Access Holdings PLC has released an explanatory note to their Shareholders on the resolutions to be considered at their Extraordinary Meeting scheduled to hold on December 18, 2025, where they would be considering raising additional capital through Private Placement of 1.975 billion ordinary shares at ₦20.25 per share. In a recent article we had outlined this plan as announced by the company, and concerns expressed by shareholders regarding the exercise, especially as Access Holdings was one of the first commercial banks to meet up with the new minimum Capital base requirement of ₦500 billion set by the CBN ahead of the 2026 deadline through a rights issue done between July and August 2024, where they raised over ₦350 billion with the offer priced at ₦19.75 per share, which took up their shares outstanding to over 53 billion shares.
The Notice of Extraordinary General Meeting which was published on the NGX on the 27th of November, 2025 outlined that the company will be raising an additional capital of up to ₦40 billion or such other amount or their equivalent in foreign currencies as the Board of Directors may determine, through a private placement. They also proposed to increase the share capital of the company from ₦26.658 billion consisting of 53.3 billion ordinary shares to ₦27.646 billion consisting of 55.29 billion by the creation of over 1.975 billion additional shares.

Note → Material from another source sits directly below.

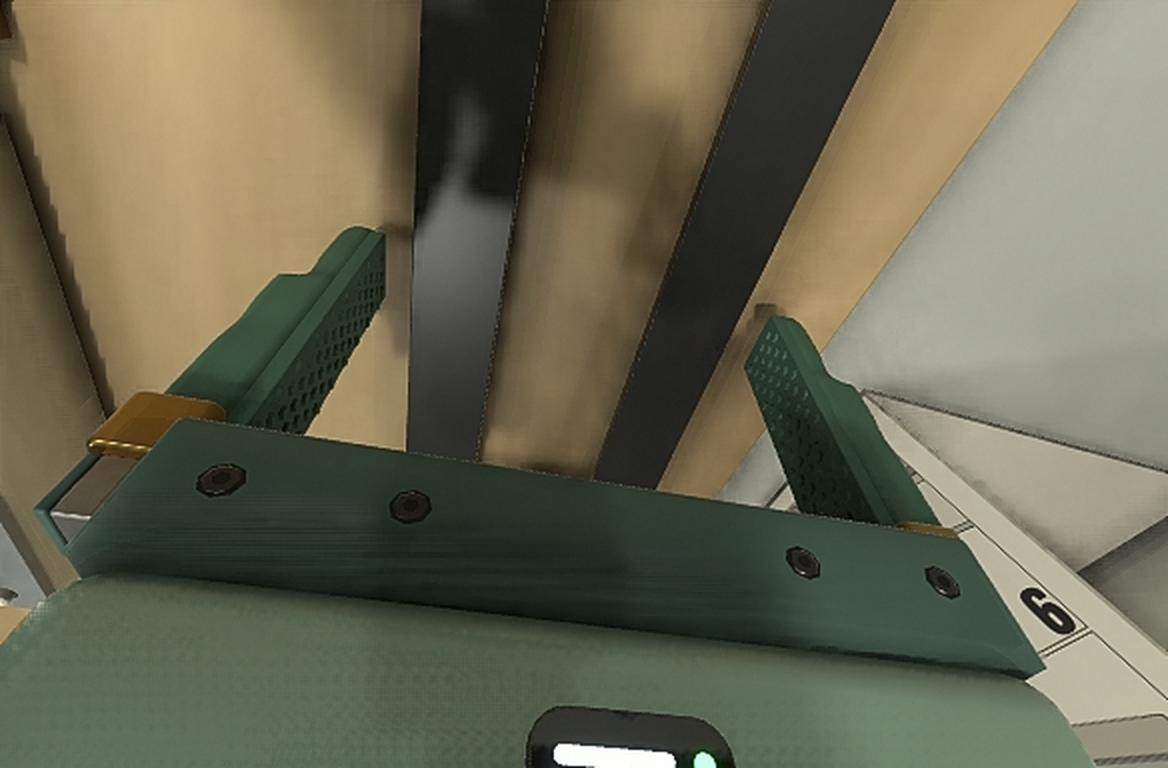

In their explanation, the company noted that the Central Bank of Nigeria had on November 14, 2025 written to all Financial Holding Companies in Nigeria (of which Access Holdings is one) to provide clarity on guidelines on the computation of minimum paid-up capital by Financial Holding companies to address divergent interpretations.
Section 7.1 of the Guidelines states that: "A Financial Holding Company shall have a minimum paid-up capital which shall exceed the sum of the minimum paid-up capital of all its subsidiaries, as may be prescribed from time to time by the sector regulators." The CBN clarified that minimum paid-up capital shall comprise of the aggregate of the par value of issued shares and any share premium arising from their issuance.

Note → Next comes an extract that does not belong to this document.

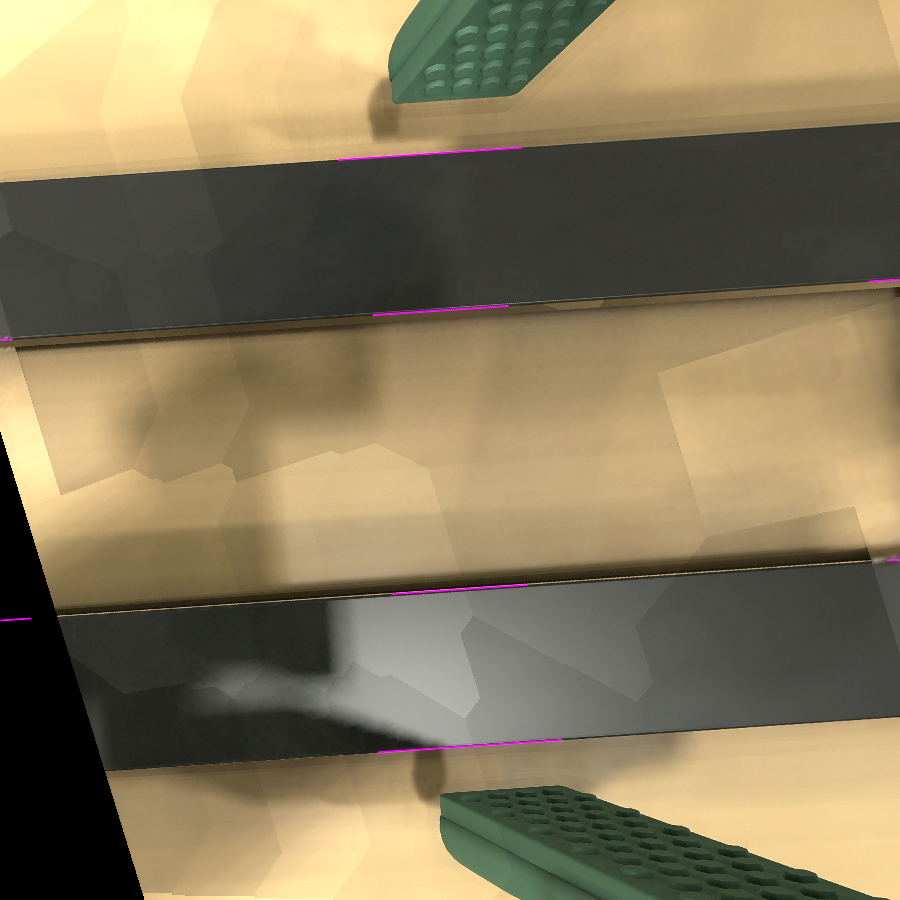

Section 7.2 (iii) of the Guidelines further provides that: "A Financial Holding Company shall not pay dividend on its shares except it has complied with any capital ratio requirements as stipulated in Sections 3.5.3 and 7.1 of the CBN Guidelines".

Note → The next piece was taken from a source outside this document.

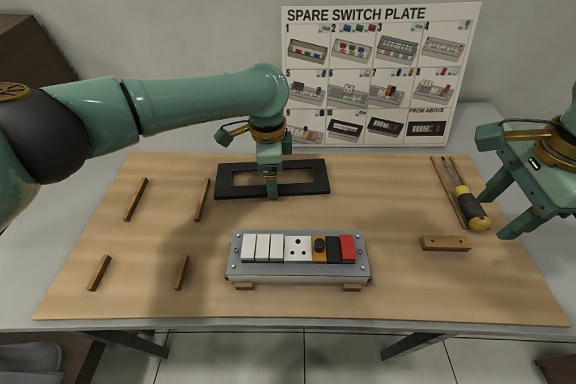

Access Holdings therefore clarified that "considering the above and having assessed the Company's paid up capital vis-a-vis CBN's clarification, the Board identified a gap of ₦18.66 billion in the Company's paid-up capital compared to the aggregate paid up capital of its subsidiaries. The Board also determined the need for the Company to maintain reasonable capital buffer to support the capitalization of other subsidiaries in line with the emergent regulatory directives and enhance its overall capital adequacy and resilience." In order to comply with the CBN Guidelines by December 31, 2025, the company's Board concluded that the most appropriate option available to the company towards the capital raise before the deadline is through a Private Placement of ordinary shares, which would also position the company for dividend payments in compliance with the CBN Guidelines.
In essence, if the company is successful with the proposed Private Placement, it will
- meet the relevant CBN Guidelines on minimum paid-up capital for a financial holding company
- avoid constraints on the payment of dividends (recall that the company did not declare an interim dividend for H1, 2025, which was disappointing to shareholders. Refer to this article)
- have increased capital flexibility to address new regulatory capital requirements affecting its subsidiaries
- strengthen its overall financial stability and resilience.
- When will the bank begin to sweat its assets and capital optimally and begin to give adequate return on assets and capital to investors?
- Why is it that while other top tier Nigerian Banks are tactical in the way that they raise capital to reduce dilution of existing shareholders, Access Holdings doe not seem to consider that, but rather seems to be delighted at bloating their outstanding shares, which continues to water down returns per share especially in the near term and impact share price appreciation? For instance, why price this private placement at ₦20.25, when Access Holdings shares at a time this year had traded circa ₦27?